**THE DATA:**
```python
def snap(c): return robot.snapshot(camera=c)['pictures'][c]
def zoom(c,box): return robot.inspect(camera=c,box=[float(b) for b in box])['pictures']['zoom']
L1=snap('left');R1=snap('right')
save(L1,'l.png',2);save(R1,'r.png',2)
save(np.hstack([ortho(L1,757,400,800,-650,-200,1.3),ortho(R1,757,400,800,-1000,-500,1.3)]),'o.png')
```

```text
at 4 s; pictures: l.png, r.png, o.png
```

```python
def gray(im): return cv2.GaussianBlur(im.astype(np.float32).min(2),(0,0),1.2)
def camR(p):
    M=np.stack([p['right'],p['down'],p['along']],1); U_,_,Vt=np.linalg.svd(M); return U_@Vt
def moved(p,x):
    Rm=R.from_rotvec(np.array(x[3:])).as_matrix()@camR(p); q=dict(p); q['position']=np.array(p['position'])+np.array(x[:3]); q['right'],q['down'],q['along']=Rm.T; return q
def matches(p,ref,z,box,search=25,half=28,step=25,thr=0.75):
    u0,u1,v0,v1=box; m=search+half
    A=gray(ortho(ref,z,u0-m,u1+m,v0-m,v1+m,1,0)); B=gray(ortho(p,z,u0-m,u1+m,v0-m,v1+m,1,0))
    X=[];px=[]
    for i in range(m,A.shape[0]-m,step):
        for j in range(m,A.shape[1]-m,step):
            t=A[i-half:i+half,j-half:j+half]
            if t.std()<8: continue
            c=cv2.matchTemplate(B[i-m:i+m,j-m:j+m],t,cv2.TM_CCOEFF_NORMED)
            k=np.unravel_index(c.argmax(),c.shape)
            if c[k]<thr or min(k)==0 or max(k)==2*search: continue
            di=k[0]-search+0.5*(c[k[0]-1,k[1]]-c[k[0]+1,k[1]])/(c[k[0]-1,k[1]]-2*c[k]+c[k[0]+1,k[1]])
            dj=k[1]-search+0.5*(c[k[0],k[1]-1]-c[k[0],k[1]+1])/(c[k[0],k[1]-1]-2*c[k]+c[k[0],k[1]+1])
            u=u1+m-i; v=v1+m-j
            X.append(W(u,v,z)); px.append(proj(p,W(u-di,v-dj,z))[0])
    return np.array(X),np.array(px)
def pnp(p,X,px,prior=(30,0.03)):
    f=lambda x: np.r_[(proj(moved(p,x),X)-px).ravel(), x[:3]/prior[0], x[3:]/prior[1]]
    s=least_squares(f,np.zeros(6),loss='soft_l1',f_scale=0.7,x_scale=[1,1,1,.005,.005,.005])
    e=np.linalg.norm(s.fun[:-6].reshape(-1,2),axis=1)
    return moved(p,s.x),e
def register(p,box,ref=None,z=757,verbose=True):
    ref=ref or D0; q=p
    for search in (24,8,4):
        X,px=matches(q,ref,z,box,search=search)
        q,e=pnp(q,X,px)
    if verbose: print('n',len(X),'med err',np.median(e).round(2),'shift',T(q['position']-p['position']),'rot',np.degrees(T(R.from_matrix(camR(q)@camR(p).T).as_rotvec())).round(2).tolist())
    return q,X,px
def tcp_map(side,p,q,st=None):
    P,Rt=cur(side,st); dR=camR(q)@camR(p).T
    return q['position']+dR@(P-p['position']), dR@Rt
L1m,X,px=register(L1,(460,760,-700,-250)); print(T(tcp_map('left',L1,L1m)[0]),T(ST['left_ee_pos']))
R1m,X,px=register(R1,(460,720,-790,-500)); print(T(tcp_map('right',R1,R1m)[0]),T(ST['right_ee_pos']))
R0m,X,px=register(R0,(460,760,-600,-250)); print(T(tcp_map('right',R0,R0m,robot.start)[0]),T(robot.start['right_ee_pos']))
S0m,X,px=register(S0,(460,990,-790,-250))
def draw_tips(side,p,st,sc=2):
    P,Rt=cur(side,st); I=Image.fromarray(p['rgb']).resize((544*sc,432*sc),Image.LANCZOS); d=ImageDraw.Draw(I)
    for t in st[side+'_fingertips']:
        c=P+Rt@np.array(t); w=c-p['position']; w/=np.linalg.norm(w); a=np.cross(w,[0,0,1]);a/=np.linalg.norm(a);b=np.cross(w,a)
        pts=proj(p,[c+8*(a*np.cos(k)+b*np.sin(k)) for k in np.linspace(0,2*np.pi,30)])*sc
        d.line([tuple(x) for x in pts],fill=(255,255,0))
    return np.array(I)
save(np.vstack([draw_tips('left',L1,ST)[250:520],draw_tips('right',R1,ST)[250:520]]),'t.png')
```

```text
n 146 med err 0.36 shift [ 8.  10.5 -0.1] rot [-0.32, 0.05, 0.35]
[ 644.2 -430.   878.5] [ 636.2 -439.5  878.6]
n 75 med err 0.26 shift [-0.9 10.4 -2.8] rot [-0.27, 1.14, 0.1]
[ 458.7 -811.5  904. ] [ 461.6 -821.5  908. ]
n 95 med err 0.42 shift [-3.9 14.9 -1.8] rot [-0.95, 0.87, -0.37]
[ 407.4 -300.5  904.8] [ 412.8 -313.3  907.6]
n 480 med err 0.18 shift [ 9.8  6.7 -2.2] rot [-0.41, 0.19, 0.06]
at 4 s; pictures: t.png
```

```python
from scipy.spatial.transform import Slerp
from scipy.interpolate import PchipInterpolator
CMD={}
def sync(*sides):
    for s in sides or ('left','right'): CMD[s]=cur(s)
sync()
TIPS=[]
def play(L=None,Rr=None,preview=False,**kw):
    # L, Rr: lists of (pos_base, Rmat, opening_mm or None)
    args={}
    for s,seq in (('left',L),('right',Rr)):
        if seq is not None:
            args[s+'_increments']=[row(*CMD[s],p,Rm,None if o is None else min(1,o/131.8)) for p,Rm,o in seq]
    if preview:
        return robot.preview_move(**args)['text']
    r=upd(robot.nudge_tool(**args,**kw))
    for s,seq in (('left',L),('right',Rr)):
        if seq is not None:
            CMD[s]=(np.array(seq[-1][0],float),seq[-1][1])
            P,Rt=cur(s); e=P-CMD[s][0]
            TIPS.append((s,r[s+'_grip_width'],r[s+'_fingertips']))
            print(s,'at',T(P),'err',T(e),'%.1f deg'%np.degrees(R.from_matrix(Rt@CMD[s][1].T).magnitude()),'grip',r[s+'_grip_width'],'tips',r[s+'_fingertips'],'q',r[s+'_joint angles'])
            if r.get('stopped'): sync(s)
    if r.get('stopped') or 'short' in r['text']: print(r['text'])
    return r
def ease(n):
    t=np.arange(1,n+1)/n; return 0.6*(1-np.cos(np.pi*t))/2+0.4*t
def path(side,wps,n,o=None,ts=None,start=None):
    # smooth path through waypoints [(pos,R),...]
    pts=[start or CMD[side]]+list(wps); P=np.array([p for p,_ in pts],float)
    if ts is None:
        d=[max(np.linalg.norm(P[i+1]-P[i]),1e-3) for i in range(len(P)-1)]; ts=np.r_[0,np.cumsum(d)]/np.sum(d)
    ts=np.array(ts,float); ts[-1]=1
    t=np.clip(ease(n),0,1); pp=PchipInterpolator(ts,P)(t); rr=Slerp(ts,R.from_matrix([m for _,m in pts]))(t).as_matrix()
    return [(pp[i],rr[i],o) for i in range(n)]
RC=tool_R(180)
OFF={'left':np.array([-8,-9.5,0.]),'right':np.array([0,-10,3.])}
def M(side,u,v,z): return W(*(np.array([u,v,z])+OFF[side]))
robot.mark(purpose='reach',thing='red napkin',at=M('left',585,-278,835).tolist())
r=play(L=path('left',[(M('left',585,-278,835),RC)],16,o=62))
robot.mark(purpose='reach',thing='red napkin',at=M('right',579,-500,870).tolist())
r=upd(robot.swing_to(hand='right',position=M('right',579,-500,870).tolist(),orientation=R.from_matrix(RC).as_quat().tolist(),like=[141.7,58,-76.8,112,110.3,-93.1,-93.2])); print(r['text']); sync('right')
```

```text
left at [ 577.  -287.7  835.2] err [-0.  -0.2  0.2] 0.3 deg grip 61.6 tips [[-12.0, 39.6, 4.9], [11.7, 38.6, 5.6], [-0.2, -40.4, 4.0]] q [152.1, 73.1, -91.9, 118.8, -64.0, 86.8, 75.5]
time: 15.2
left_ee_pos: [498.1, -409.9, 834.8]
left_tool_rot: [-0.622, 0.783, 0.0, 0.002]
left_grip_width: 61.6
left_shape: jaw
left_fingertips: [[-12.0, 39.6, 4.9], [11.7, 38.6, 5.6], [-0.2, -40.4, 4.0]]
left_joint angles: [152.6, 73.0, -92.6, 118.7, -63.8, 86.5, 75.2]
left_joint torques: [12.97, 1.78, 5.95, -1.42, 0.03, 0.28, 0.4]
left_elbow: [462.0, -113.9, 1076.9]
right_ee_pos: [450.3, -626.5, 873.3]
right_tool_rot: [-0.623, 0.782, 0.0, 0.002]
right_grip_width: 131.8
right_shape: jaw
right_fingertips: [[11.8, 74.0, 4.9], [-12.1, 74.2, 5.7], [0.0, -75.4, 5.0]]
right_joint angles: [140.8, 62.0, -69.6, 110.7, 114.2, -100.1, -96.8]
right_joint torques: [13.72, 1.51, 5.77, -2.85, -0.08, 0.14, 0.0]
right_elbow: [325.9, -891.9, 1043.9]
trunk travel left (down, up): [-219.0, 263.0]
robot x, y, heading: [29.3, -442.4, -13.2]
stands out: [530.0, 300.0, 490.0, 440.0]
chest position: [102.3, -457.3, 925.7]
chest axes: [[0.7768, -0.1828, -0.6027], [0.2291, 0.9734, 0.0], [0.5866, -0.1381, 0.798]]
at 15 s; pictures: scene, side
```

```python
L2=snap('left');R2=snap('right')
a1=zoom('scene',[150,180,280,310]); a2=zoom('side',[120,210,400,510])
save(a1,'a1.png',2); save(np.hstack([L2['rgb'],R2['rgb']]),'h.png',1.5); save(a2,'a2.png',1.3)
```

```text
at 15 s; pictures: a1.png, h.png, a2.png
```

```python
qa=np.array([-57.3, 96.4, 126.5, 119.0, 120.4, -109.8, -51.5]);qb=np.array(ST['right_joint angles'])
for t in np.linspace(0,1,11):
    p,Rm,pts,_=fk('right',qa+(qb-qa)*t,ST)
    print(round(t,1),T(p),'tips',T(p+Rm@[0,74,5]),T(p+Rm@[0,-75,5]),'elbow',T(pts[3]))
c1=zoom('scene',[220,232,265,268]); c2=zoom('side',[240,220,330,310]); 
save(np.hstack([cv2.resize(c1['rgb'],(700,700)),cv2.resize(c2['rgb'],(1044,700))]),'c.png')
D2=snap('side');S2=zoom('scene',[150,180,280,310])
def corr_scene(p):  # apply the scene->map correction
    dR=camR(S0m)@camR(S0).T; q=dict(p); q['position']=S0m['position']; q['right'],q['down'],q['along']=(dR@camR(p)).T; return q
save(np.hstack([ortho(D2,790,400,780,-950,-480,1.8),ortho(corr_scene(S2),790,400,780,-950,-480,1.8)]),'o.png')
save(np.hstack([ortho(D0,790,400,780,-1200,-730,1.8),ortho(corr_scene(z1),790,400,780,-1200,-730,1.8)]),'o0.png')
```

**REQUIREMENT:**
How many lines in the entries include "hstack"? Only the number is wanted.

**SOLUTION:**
5